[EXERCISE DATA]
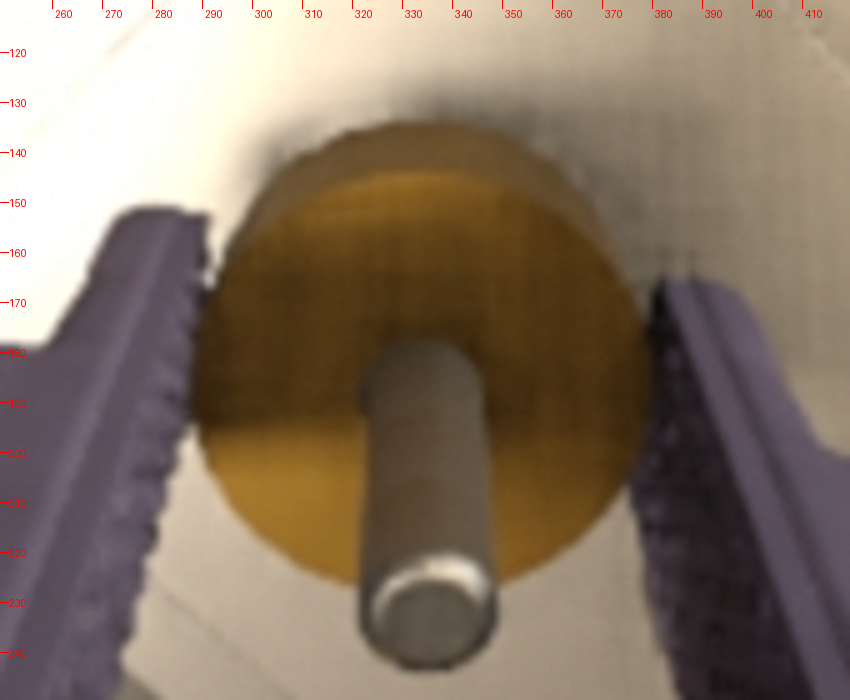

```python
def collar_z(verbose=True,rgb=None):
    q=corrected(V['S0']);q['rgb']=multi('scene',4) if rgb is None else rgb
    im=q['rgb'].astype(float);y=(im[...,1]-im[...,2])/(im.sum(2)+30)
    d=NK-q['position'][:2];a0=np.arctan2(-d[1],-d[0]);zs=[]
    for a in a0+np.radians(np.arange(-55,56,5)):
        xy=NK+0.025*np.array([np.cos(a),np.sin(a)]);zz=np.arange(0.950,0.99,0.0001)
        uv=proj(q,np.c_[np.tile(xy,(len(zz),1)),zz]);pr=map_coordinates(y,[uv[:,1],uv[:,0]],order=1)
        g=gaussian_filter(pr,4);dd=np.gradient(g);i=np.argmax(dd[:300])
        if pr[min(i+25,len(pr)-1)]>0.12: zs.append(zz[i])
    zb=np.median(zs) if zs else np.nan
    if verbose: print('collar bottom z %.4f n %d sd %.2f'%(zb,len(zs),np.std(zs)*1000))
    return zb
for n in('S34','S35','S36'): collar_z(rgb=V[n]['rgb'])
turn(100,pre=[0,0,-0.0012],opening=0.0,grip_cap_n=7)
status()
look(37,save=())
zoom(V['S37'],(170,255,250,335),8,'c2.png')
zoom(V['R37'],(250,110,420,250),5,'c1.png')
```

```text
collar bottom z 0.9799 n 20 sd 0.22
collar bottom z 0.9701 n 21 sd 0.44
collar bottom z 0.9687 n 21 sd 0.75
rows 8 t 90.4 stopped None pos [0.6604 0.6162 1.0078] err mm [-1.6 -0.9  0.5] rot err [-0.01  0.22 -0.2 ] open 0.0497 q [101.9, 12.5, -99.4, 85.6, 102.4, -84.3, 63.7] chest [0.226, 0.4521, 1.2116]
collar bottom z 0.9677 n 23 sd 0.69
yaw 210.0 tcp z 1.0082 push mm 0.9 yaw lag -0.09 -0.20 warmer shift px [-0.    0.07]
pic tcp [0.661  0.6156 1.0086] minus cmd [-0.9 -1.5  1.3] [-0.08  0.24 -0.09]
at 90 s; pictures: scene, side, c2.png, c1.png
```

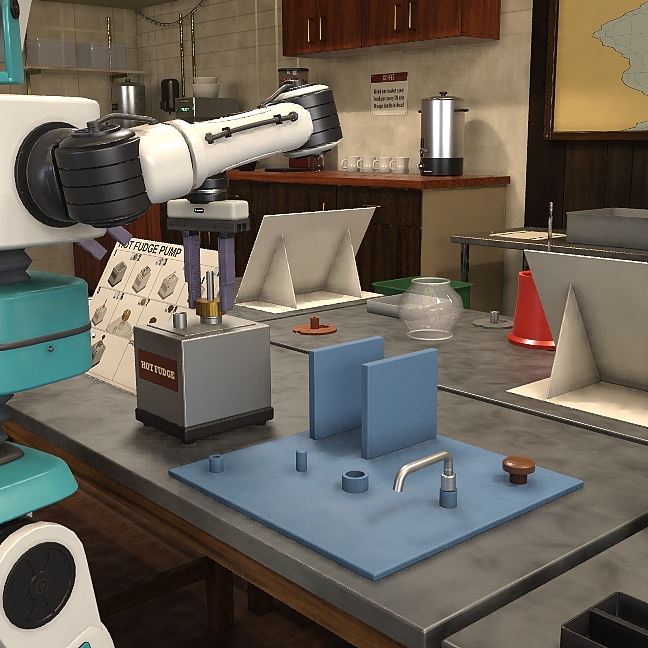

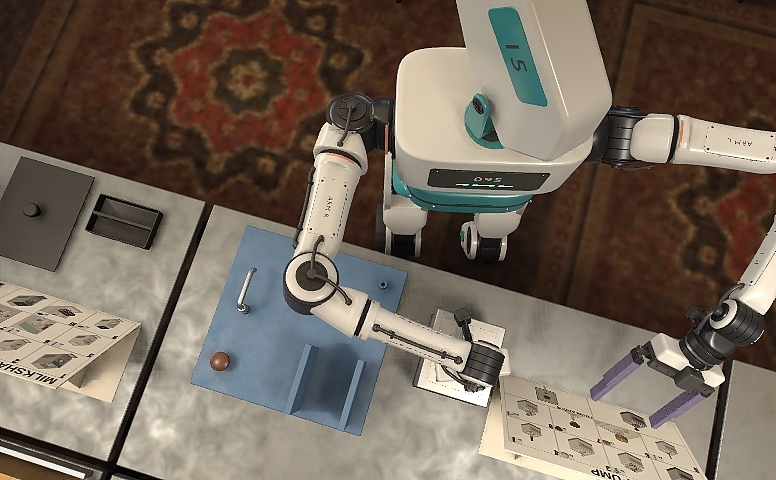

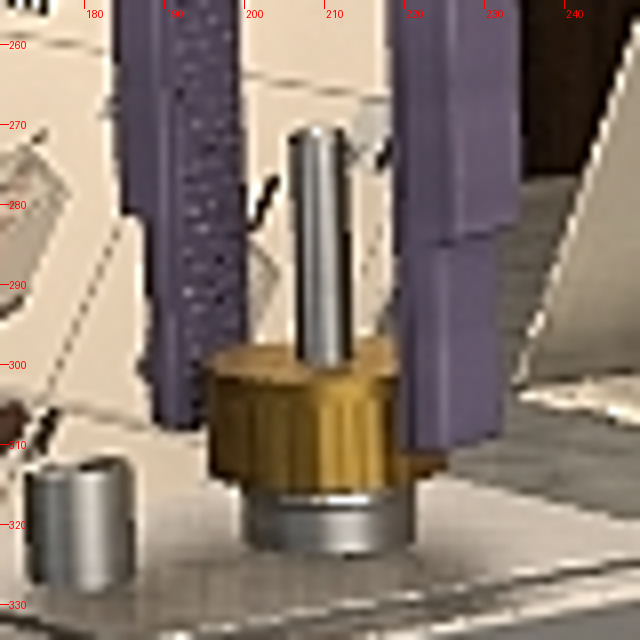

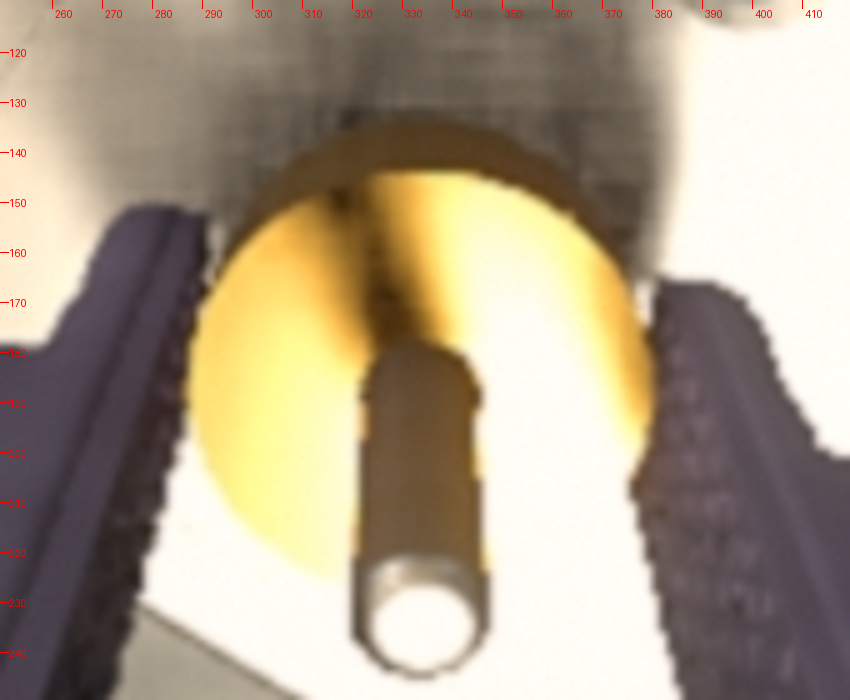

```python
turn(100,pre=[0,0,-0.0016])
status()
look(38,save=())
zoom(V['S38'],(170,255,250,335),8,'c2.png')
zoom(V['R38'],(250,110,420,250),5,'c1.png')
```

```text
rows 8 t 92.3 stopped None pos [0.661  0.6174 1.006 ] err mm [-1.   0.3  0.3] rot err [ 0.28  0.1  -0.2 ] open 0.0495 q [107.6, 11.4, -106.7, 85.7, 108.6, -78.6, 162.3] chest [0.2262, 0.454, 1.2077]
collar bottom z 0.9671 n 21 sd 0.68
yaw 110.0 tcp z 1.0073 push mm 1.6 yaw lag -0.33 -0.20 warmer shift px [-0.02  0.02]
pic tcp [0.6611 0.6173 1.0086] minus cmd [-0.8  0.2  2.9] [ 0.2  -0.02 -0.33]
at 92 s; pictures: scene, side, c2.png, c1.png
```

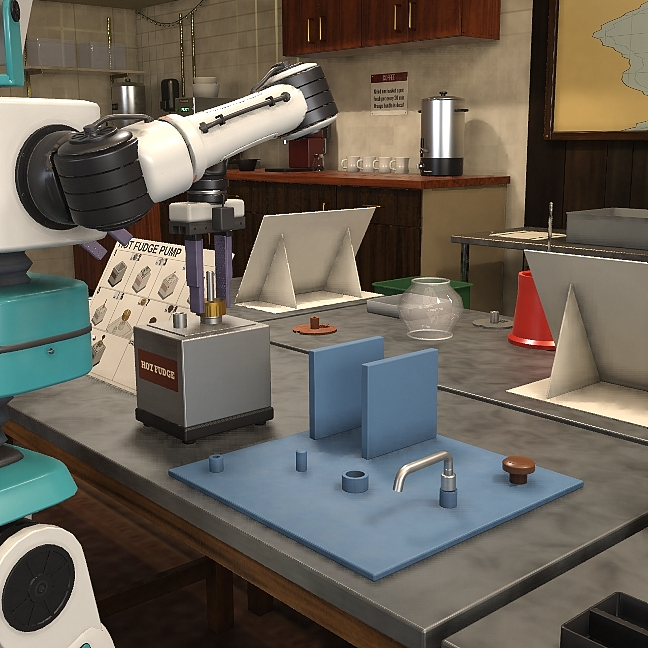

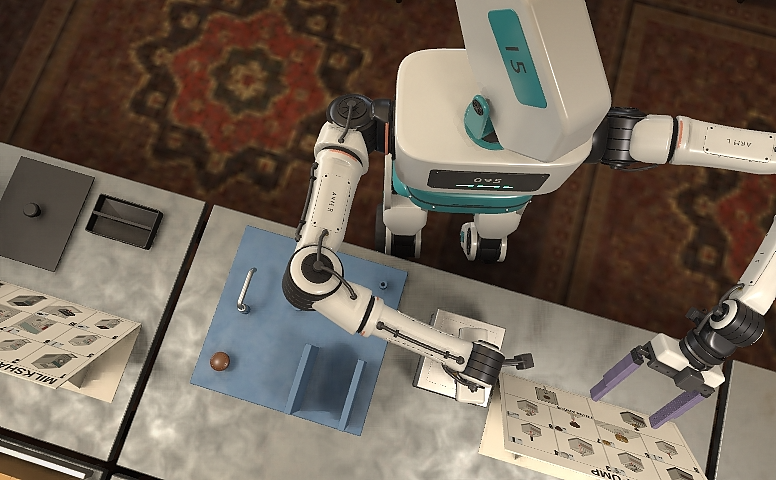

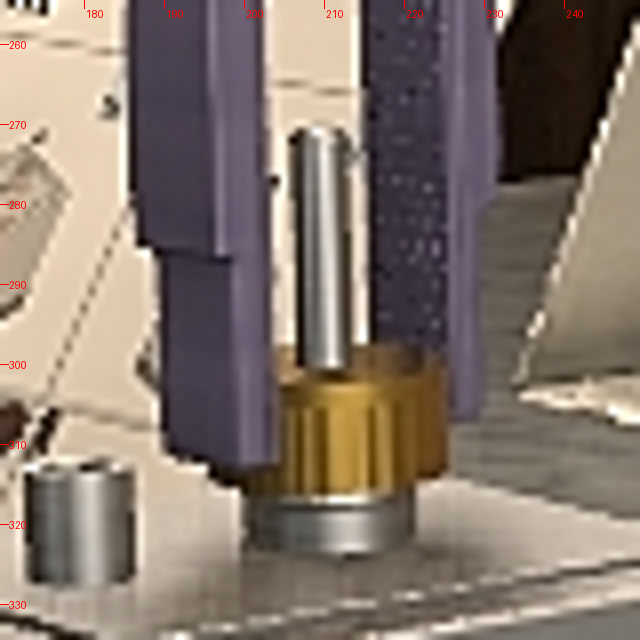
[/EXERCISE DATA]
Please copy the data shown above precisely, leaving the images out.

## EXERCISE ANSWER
```python
def collar_z(verbose=True,rgb=None):
    q=corrected(V['S0']);q['rgb']=multi('scene',4) if rgb is None else rgb
    im=q['rgb'].astype(float);y=(im[...,1]-im[...,2])/(im.sum(2)+30)
    d=NK-q['position'][:2];a0=np.arctan2(-d[1],-d[0]);zs=[]
    for a in a0+np.radians(np.arange(-55,56,5)):
        xy=NK+0.025*np.array([np.cos(a),np.sin(a)]);zz=np.arange(0.950,0.99,0.0001)
        uv=proj(q,np.c_[np.tile(xy,(len(zz),1)),zz]);pr=map_coordinates(y,[uv[:,1],uv[:,0]],order=1)
        g=gaussian_filter(pr,4);dd=np.gradient(g);i=np.argmax(dd[:300])
        if pr[min(i+25,len(pr)-1)]>0.12: zs.append(zz[i])
    zb=np.median(zs) if zs else np.nan
    if verbose: print('collar bottom z %.4f n %d sd %.2f'%(zb,len(zs),np.std(zs)*1000))
    return zb
for n in('S34','S35','S36'): collar_z(rgb=V[n]['rgb'])
turn(100,pre=[0,0,-0.0012],opening=0.0,grip_cap_n=7)
status()
look(37,save=())
zoom(V['S37'],(170,255,250,335),8,'c2.png')
zoom(V['R37'],(250,110,420,250),5,'c1.png')
```

```text
collar bottom z 0.9799 n 20 sd 0.22
collar bottom z 0.9701 n 21 sd 0.44
collar bottom z 0.9687 n 21 sd 0.75
rows 8 t 90.4 stopped None pos [0.6604 0.6162 1.0078] err mm [-1.6 -0.9  0.5] rot err [-0.01  0.22 -0.2 ] open 0.0497 q [101.9, 12.5, -99.4, 85.6, 102.4, -84.3, 63.7] chest [0.226, 0.4521, 1.2116]
collar bottom z 0.9677 n 23 sd 0.69
yaw 210.0 tcp z 1.0082 push mm 0.9 yaw lag -0.09 -0.20 warmer shift px [-0.    0.07]
pic tcp [0.661  0.6156 1.0086] minus cmd [-0.9 -1.5  1.3] [-0.08  0.24 -0.09]
at 90 s; pictures: scene, side, c2.png, c1.png
```





```python
turn(100,pre=[0,0,-0.0016])
status()
look(38,save=())
zoom(V['S38'],(170,255,250,335),8,'c2.png')
zoom(V['R38'],(250,110,420,250),5,'c1.png')
```

```text
rows 8 t 92.3 stopped None pos [0.661  0.6174 1.006 ] err mm [-1.   0.3  0.3] rot err [ 0.28  0.1  -0.2 ] open 0.0495 q [107.6, 11.4, -106.7, 85.7, 108.6, -78.6, 162.3] chest [0.2262, 0.454, 1.2077]
collar bottom z 0.9671 n 21 sd 0.68
yaw 110.0 tcp z 1.0073 push mm 1.6 yaw lag -0.33 -0.20 warmer shift px [-0.02  0.02]
pic tcp [0.6611 0.6173 1.0086] minus cmd [-0.8  0.2  2.9] [ 0.2  -0.02 -0.33]
at 92 s; pictures: scene, side, c2.png, c1.png
```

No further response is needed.